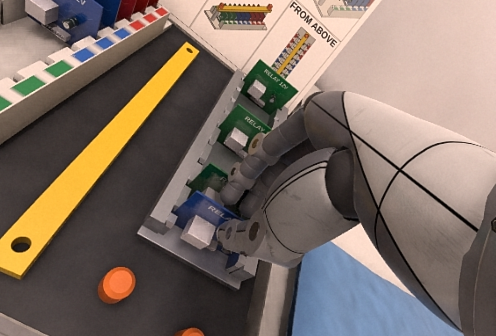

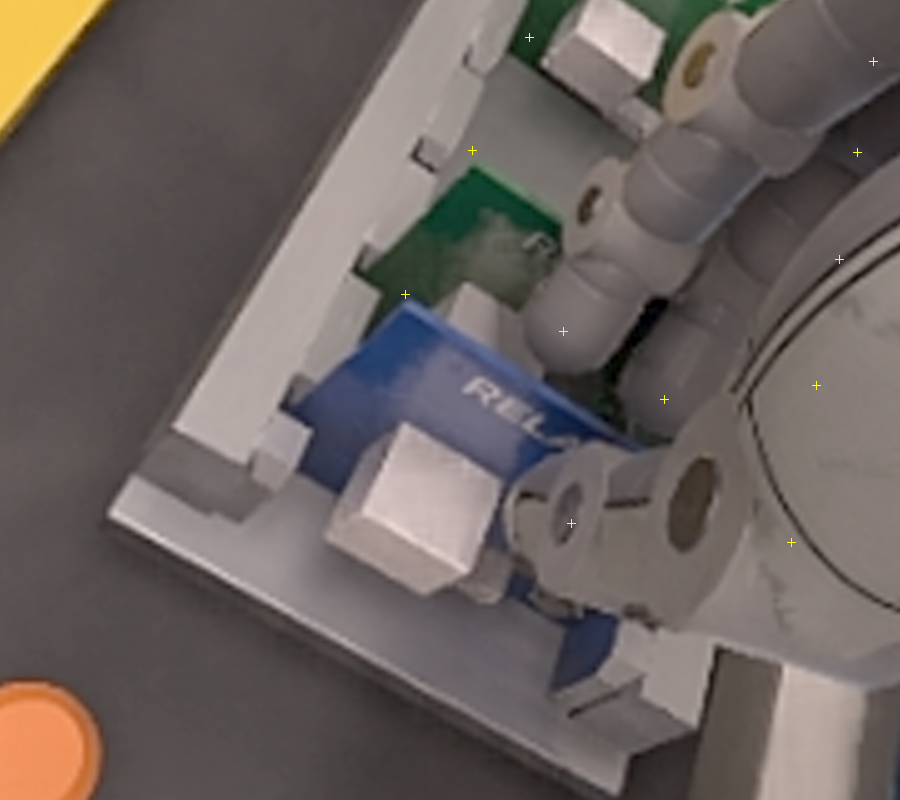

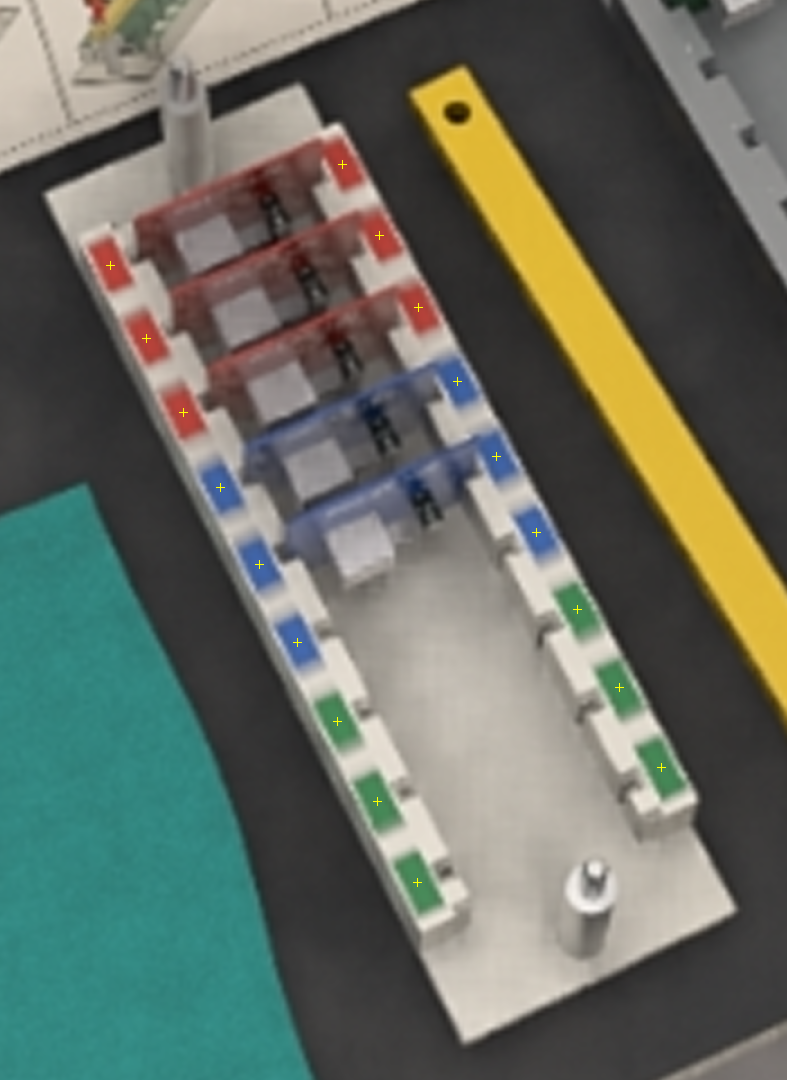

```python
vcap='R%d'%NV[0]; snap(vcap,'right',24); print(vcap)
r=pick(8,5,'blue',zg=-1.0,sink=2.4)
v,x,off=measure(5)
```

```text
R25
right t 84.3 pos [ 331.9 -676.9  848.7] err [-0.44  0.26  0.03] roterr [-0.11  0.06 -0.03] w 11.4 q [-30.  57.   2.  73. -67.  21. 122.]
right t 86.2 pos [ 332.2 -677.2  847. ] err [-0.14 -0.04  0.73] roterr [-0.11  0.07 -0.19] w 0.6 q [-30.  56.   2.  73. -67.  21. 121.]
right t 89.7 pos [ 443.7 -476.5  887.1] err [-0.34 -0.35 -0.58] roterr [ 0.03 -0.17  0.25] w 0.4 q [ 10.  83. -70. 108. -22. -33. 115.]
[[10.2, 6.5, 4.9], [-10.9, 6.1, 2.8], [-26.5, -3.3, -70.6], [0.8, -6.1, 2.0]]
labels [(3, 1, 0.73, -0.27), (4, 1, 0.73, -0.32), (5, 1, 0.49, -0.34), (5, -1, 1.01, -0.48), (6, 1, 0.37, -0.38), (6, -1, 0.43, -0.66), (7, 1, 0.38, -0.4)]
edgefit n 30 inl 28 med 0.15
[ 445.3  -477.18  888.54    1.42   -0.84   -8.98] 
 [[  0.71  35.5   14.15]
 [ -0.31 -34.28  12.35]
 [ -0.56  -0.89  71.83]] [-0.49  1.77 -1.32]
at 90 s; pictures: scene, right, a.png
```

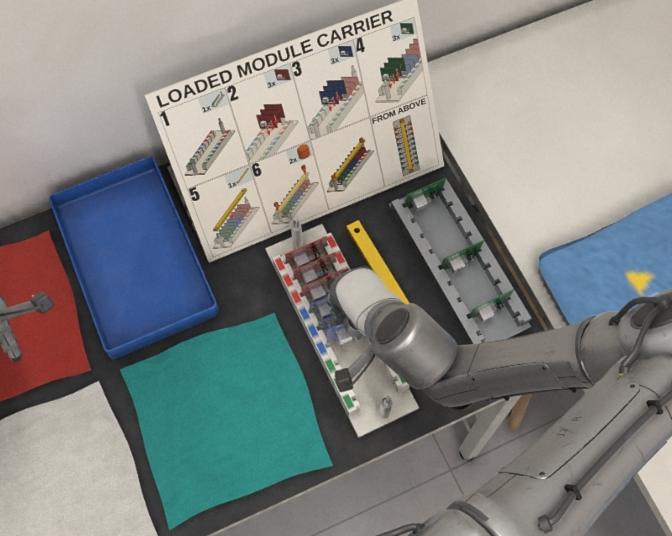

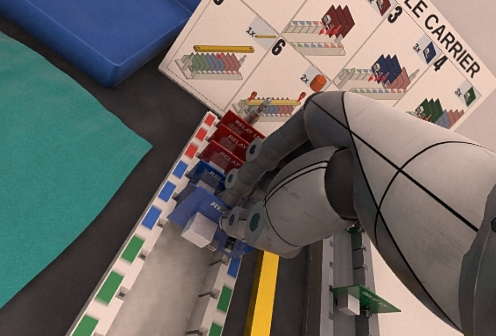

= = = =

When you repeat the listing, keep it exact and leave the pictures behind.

```python
vcap='R%d'%NV[0]; snap(vcap,'right',24); print(vcap)
r=pick(8,5,'blue',zg=-1.0,sink=2.4)
v,x,off=measure(5)
```

```text
R25
right t 84.3 pos [ 331.9 -676.9  848.7] err [-0.44  0.26  0.03] roterr [-0.11  0.06 -0.03] w 11.4 q [-30.  57.   2.  73. -67.  21. 122.]
right t 86.2 pos [ 332.2 -677.2  847. ] err [-0.14 -0.04  0.73] roterr [-0.11  0.07 -0.19] w 0.6 q [-30.  56.   2.  73. -67.  21. 121.]
right t 89.7 pos [ 443.7 -476.5  887.1] err [-0.34 -0.35 -0.58] roterr [ 0.03 -0.17  0.25] w 0.4 q [ 10.  83. -70. 108. -22. -33. 115.]
[[10.2, 6.5, 4.9], [-10.9, 6.1, 2.8], [-26.5, -3.3, -70.6], [0.8, -6.1, 2.0]]
labels [(3, 1, 0.73, -0.27), (4, 1, 0.73, -0.32), (5, 1, 0.49, -0.34), (5, -1, 1.01, -0.48), (6, 1, 0.37, -0.38), (6, -1, 0.43, -0.66), (7, 1, 0.38, -0.4)]
edgefit n 30 inl 28 med 0.15
[ 445.3  -477.18  888.54    1.42   -0.84   -8.98] 
 [[  0.71  35.5   14.15]
 [ -0.31 -34.28  12.35]
 [ -0.56  -0.89  71.83]] [-0.49  1.77 -1.32]
at 90 s; pictures: scene, right, a.png
```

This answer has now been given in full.